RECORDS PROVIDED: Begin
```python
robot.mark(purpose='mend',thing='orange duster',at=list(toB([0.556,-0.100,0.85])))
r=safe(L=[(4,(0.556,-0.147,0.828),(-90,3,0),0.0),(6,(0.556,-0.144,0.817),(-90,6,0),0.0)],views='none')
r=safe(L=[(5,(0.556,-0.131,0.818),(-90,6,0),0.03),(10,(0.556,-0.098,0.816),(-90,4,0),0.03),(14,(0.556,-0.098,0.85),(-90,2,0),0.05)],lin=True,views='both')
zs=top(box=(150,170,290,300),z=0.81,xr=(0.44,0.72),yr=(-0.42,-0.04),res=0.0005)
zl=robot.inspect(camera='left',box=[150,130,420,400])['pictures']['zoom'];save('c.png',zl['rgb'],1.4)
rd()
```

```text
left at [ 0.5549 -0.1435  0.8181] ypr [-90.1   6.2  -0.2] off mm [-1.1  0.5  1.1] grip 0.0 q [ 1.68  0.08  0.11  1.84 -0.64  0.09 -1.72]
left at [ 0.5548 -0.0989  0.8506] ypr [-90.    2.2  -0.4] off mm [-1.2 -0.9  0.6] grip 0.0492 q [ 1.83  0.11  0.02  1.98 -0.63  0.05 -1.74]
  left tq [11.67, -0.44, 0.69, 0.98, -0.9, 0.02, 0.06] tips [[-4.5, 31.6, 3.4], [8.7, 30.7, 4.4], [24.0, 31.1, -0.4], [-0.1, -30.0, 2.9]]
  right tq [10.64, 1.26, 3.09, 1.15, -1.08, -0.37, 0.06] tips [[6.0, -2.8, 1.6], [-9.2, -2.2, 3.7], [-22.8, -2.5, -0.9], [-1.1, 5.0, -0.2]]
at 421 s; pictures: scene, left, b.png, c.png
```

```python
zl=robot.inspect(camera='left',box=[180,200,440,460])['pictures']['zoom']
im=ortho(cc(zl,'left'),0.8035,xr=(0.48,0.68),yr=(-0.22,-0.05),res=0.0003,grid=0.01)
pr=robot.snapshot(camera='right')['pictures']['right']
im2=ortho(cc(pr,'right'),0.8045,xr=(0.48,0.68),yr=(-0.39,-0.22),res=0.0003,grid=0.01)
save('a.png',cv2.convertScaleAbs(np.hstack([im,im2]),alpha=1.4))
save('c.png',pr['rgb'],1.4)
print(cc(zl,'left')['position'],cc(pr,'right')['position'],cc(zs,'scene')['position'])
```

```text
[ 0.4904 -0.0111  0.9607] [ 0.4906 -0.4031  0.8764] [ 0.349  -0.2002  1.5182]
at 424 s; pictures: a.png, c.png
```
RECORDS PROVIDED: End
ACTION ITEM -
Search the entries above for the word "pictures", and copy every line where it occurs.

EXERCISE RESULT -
zl=robot.inspect(camera='left',box=[150,130,420,400])['pictures']['zoom'];save('c.png',zl['rgb'],1.4)
at 421 s; pictures: scene, left, b.png, c.png
zl=robot.inspect(camera='left',box=[180,200,440,460])['pictures']['zoom']
pr=robot.snapshot(camera='right')['pictures']['right']
at 424 s; pictures: a.png, c.png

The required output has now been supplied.